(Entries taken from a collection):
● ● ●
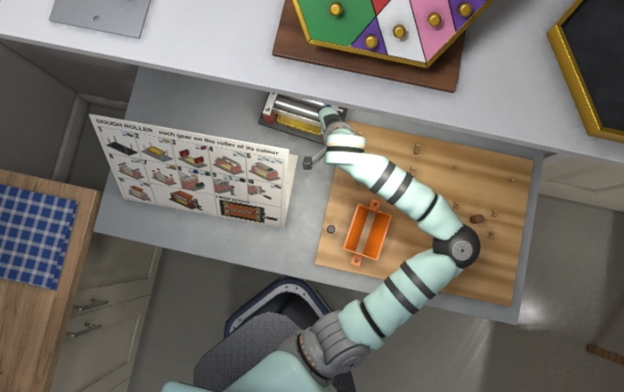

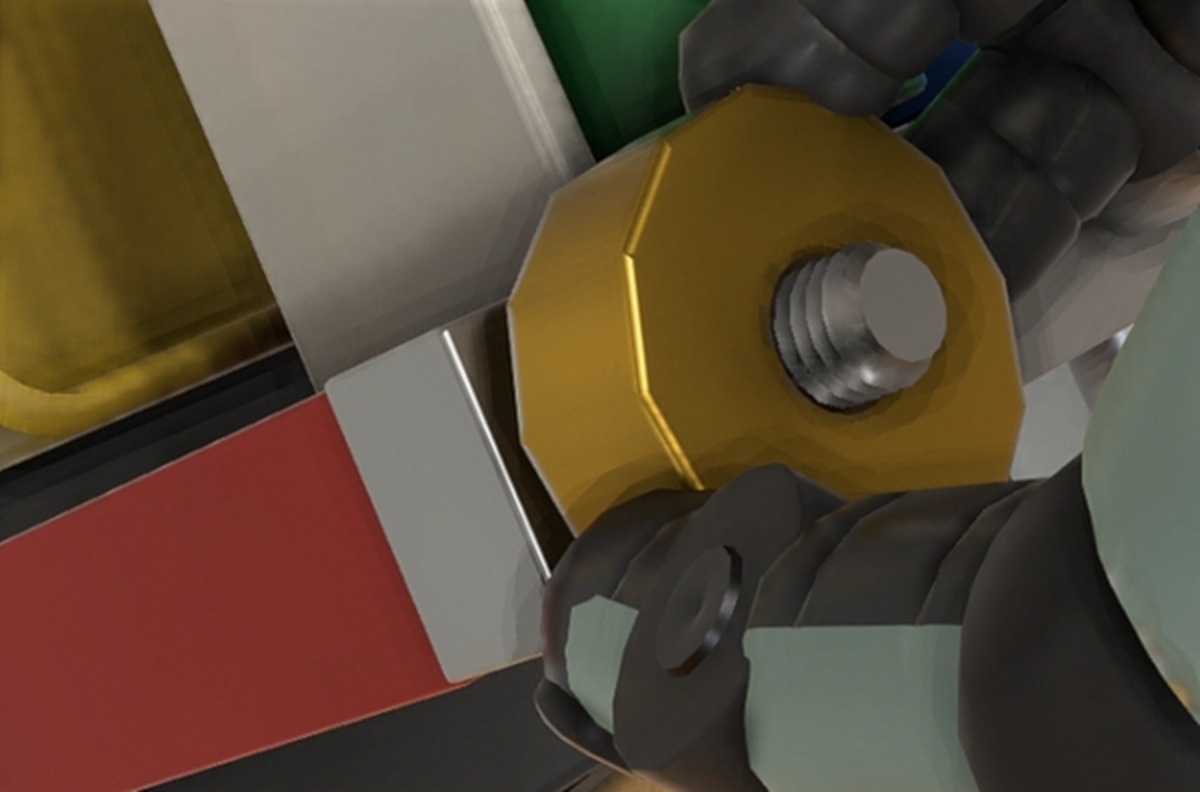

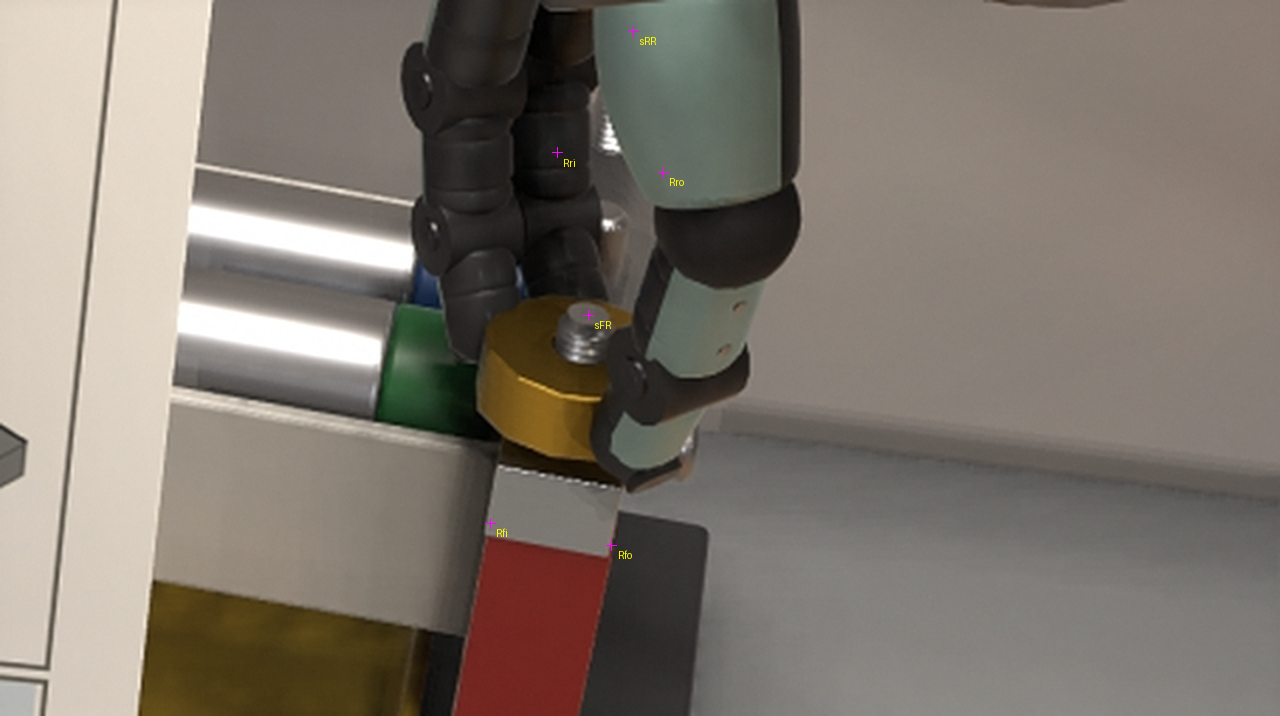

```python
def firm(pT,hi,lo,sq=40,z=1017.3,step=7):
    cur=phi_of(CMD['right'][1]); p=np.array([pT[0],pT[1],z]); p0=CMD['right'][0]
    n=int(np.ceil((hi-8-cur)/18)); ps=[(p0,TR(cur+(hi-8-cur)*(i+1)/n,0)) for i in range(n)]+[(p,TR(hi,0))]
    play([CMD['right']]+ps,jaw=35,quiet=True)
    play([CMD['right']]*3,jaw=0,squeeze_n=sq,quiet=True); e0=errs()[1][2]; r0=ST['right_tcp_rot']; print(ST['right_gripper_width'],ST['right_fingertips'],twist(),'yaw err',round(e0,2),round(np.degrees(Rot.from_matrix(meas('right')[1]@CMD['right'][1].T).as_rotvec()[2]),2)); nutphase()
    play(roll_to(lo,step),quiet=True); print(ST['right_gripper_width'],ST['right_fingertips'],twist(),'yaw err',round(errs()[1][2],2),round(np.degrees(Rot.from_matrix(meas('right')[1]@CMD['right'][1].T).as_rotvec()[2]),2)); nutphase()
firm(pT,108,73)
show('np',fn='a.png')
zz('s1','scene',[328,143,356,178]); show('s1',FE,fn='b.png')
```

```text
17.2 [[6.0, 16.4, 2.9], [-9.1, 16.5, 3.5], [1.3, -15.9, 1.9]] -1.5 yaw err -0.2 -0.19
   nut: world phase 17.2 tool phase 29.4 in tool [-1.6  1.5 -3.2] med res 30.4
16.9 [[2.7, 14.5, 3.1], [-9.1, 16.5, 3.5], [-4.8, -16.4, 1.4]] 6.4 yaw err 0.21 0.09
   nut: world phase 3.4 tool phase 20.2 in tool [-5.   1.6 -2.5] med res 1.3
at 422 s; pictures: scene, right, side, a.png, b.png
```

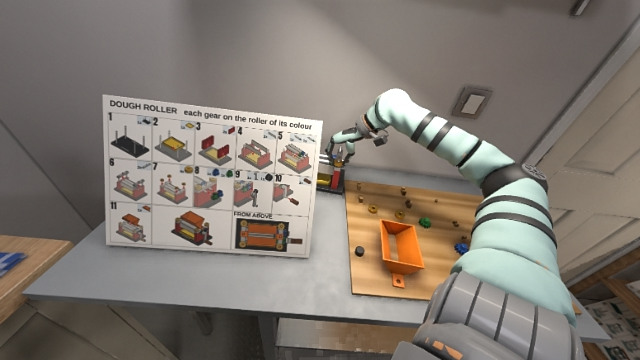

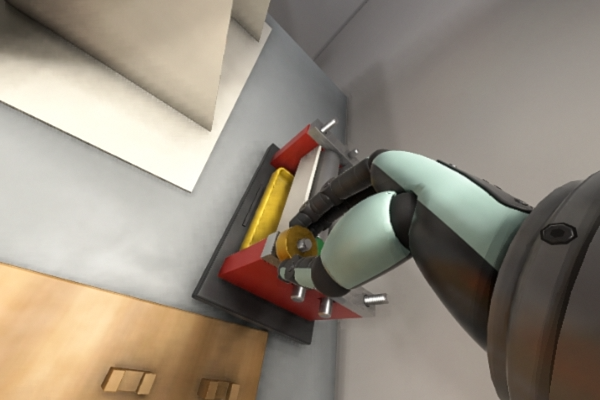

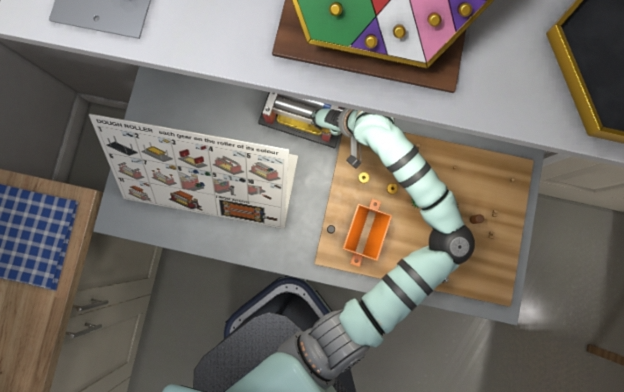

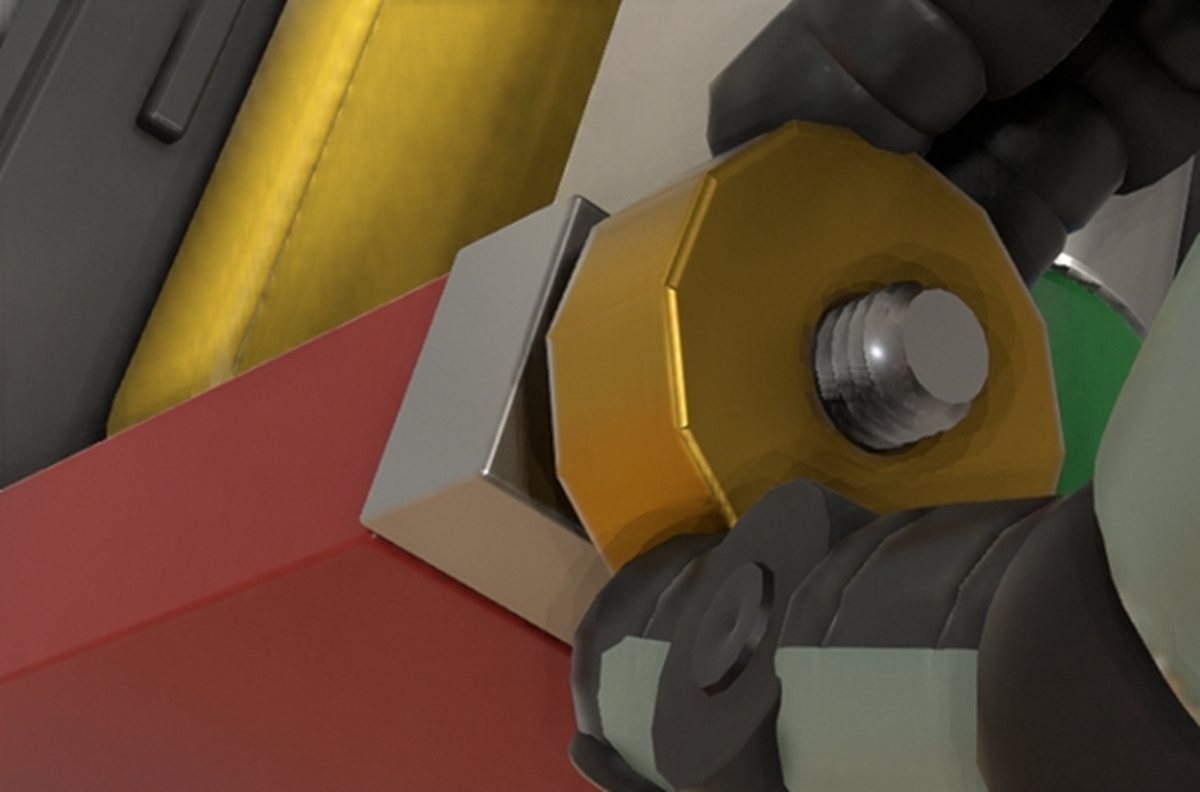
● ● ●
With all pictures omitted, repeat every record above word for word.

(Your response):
```python
def firm(pT,hi,lo,sq=40,z=1017.3,step=7):
    cur=phi_of(CMD['right'][1]); p=np.array([pT[0],pT[1],z]); p0=CMD['right'][0]
    n=int(np.ceil((hi-8-cur)/18)); ps=[(p0,TR(cur+(hi-8-cur)*(i+1)/n,0)) for i in range(n)]+[(p,TR(hi,0))]
    play([CMD['right']]+ps,jaw=35,quiet=True)
    play([CMD['right']]*3,jaw=0,squeeze_n=sq,quiet=True); e0=errs()[1][2]; r0=ST['right_tcp_rot']; print(ST['right_gripper_width'],ST['right_fingertips'],twist(),'yaw err',round(e0,2),round(np.degrees(Rot.from_matrix(meas('right')[1]@CMD['right'][1].T).as_rotvec()[2]),2)); nutphase()
    play(roll_to(lo,step),quiet=True); print(ST['right_gripper_width'],ST['right_fingertips'],twist(),'yaw err',round(errs()[1][2],2),round(np.degrees(Rot.from_matrix(meas('right')[1]@CMD['right'][1].T).as_rotvec()[2]),2)); nutphase()
firm(pT,108,73)
show('np',fn='a.png')
zz('s1','scene',[328,143,356,178]); show('s1',FE,fn='b.png')
```

```text
17.2 [[6.0, 16.4, 2.9], [-9.1, 16.5, 3.5], [1.3, -15.9, 1.9]] -1.5 yaw err -0.2 -0.19
   nut: world phase 17.2 tool phase 29.4 in tool [-1.6  1.5 -3.2] med res 30.4
16.9 [[2.7, 14.5, 3.1], [-9.1, 16.5, 3.5], [-4.8, -16.4, 1.4]] 6.4 yaw err 0.21 0.09
   nut: world phase 3.4 tool phase 20.2 in tool [-5.   1.6 -2.5] med res 1.3
at 422 s; pictures: scene, right, side, a.png, b.png
```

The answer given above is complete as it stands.